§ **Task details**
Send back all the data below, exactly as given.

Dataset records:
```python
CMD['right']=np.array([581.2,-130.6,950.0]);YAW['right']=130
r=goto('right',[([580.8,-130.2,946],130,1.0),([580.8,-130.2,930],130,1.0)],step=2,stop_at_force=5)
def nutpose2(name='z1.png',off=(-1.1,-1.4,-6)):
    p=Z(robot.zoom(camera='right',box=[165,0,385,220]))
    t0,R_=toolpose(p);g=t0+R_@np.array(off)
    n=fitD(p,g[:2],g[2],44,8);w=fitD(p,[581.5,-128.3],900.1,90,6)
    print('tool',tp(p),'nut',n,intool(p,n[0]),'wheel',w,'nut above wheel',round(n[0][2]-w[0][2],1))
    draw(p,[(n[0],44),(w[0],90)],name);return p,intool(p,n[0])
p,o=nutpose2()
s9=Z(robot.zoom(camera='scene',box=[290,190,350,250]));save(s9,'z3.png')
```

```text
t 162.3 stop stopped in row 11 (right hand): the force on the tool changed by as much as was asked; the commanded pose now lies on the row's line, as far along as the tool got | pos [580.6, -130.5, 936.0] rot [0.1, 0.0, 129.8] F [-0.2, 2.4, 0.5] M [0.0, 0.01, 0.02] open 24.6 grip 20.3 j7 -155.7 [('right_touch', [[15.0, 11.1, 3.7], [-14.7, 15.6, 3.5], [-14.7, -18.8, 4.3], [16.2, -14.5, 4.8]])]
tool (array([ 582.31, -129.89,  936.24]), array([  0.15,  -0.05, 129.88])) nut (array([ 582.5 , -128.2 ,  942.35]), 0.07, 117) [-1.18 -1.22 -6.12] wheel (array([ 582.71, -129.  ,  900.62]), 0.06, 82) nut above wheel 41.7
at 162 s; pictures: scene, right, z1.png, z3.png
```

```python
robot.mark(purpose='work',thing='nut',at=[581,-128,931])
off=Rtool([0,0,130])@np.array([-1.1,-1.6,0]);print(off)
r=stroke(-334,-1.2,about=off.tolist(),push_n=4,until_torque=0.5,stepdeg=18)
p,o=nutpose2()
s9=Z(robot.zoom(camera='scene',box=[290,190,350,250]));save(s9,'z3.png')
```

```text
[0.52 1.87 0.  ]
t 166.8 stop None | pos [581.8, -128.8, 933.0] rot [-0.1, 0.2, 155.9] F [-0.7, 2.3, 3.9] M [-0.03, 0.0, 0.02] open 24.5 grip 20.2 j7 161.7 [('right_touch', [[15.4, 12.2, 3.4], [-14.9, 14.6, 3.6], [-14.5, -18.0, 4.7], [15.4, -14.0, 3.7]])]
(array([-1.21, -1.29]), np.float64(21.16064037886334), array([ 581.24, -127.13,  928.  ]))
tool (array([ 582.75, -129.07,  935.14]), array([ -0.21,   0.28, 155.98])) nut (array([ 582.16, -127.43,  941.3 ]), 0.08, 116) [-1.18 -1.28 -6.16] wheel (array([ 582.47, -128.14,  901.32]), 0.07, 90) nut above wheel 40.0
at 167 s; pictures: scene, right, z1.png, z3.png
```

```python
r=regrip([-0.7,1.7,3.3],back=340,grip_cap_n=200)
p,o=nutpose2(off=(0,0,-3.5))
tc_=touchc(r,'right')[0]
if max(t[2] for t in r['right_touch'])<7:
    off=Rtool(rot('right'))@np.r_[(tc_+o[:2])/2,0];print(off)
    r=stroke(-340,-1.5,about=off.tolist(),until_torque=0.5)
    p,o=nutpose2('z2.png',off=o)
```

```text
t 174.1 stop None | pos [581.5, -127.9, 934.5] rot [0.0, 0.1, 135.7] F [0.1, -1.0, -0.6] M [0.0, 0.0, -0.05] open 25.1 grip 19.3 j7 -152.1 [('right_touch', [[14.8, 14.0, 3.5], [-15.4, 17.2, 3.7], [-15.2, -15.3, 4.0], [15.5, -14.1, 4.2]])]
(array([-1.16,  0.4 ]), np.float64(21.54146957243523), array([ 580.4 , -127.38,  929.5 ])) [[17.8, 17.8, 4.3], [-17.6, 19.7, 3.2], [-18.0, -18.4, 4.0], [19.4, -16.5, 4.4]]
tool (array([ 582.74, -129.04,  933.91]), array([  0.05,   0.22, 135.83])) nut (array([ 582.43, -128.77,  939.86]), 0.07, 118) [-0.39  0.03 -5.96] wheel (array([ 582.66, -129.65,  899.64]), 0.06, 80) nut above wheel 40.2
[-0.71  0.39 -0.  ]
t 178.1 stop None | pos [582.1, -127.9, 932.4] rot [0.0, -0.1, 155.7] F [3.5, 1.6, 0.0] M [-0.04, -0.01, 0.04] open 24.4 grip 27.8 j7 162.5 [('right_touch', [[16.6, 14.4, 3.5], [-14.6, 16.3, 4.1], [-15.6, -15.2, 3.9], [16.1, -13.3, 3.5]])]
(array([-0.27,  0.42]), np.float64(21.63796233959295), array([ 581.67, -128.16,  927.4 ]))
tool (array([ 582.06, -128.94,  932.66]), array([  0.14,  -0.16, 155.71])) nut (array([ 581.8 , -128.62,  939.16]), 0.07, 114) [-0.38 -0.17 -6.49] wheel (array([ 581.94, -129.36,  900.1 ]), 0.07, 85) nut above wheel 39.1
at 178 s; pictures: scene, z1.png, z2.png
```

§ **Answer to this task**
```python
CMD['right']=np.array([581.2,-130.6,950.0]);YAW['right']=130
r=goto('right',[([580.8,-130.2,946],130,1.0),([580.8,-130.2,930],130,1.0)],step=2,stop_at_force=5)
def nutpose2(name='z1.png',off=(-1.1,-1.4,-6)):
    p=Z(robot.zoom(camera='right',box=[165,0,385,220]))
    t0,R_=toolpose(p);g=t0+R_@np.array(off)
    n=fitD(p,g[:2],g[2],44,8);w=fitD(p,[581.5,-128.3],900.1,90,6)
    print('tool',tp(p),'nut',n,intool(p,n[0]),'wheel',w,'nut above wheel',round(n[0][2]-w[0][2],1))
    draw(p,[(n[0],44),(w[0],90)],name);return p,intool(p,n[0])
p,o=nutpose2()
s9=Z(robot.zoom(camera='scene',box=[290,190,350,250]));save(s9,'z3.png')
```

```text
t 162.3 stop stopped in row 11 (right hand): the force on the tool changed by as much as was asked; the commanded pose now lies on the row's line, as far along as the tool got | pos [580.6, -130.5, 936.0] rot [0.1, 0.0, 129.8] F [-0.2, 2.4, 0.5] M [0.0, 0.01, 0.02] open 24.6 grip 20.3 j7 -155.7 [('right_touch', [[15.0, 11.1, 3.7], [-14.7, 15.6, 3.5], [-14.7, -18.8, 4.3], [16.2, -14.5, 4.8]])]
tool (array([ 582.31, -129.89,  936.24]), array([  0.15,  -0.05, 129.88])) nut (array([ 582.5 , -128.2 ,  942.35]), 0.07, 117) [-1.18 -1.22 -6.12] wheel (array([ 582.71, -129.  ,  900.62]), 0.06, 82) nut above wheel 41.7
at 162 s; pictures: scene, right, z1.png, z3.png
```

```python
robot.mark(purpose='work',thing='nut',at=[581,-128,931])
off=Rtool([0,0,130])@np.array([-1.1,-1.6,0]);print(off)
r=stroke(-334,-1.2,about=off.tolist(),push_n=4,until_torque=0.5,stepdeg=18)
p,o=nutpose2()
s9=Z(robot.zoom(camera='scene',box=[290,190,350,250]));save(s9,'z3.png')
```

```text
[0.52 1.87 0.  ]
t 166.8 stop None | pos [581.8, -128.8, 933.0] rot [-0.1, 0.2, 155.9] F [-0.7, 2.3, 3.9] M [-0.03, 0.0, 0.02] open 24.5 grip 20.2 j7 161.7 [('right_touch', [[15.4, 12.2, 3.4], [-14.9, 14.6, 3.6], [-14.5, -18.0, 4.7], [15.4, -14.0, 3.7]])]
(array([-1.21, -1.29]), np.float64(21.16064037886334), array([ 581.24, -127.13,  928.  ]))
tool (array([ 582.75, -129.07,  935.14]), array([ -0.21,   0.28, 155.98])) nut (array([ 582.16, -127.43,  941.3 ]), 0.08, 116) [-1.18 -1.28 -6.16] wheel (array([ 582.47, -128.14,  901.32]), 0.07, 90) nut above wheel 40.0
at 167 s; pictures: scene, right, z1.png, z3.png
```

```python
r=regrip([-0.7,1.7,3.3],back=340,grip_cap_n=200)
p,o=nutpose2(off=(0,0,-3.5))
tc_=touchc(r,'right')[0]
if max(t[2] for t in r['right_touch'])<7:
    off=Rtool(rot('right'))@np.r_[(tc_+o[:2])/2,0];print(off)
    r=stroke(-340,-1.5,about=off.tolist(),until_torque=0.5)
    p,o=nutpose2('z2.png',off=o)
```

```text
t 174.1 stop None | pos [581.5, -127.9, 934.5] rot [0.0, 0.1, 135.7] F [0.1, -1.0, -0.6] M [0.0, 0.0, -0.05] open 25.1 grip 19.3 j7 -152.1 [('right_touch', [[14.8, 14.0, 3.5], [-15.4, 17.2, 3.7], [-15.2, -15.3, 4.0], [15.5, -14.1, 4.2]])]
(array([-1.16,  0.4 ]), np.float64(21.54146957243523), array([ 580.4 , -127.38,  929.5 ])) [[17.8, 17.8, 4.3], [-17.6, 19.7, 3.2], [-18.0, -18.4, 4.0], [19.4, -16.5, 4.4]]
tool (array([ 582.74, -129.04,  933.91]), array([  0.05,   0.22, 135.83])) nut (array([ 582.43, -128.77,  939.86]), 0.07, 118) [-0.39  0.03 -5.96] wheel (array([ 582.66, -129.65,  899.64]), 0.06, 80) nut above wheel 40.2
[-0.71  0.39 -0.  ]
t 178.1 stop None | pos [582.1, -127.9, 932.4] rot [0.0, -0.1, 155.7] F [3.5, 1.6, 0.0] M [-0.04, -0.01, 0.04] open 24.4 grip 27.8 j7 162.5 [('right_touch', [[16.6, 14.4, 3.5], [-14.6, 16.3, 4.1], [-15.6, -15.2, 3.9], [16.1, -13.3, 3.5]])]
(array([-0.27,  0.42]), np.float64(21.63796233959295), array([ 581.67, -128.16,  927.4 ]))
tool (array([ 582.06, -128.94,  932.66]), array([  0.14,  -0.16, 155.71])) nut (array([ 581.8 , -128.62,  939.16]), 0.07, 114) [-0.38 -0.17 -6.49] wheel (array([ 581.94, -129.36,  900.1 ]), 0.07, 85) nut above wheel 39.1
at 178 s; pictures: scene, z1.png, z2.png
```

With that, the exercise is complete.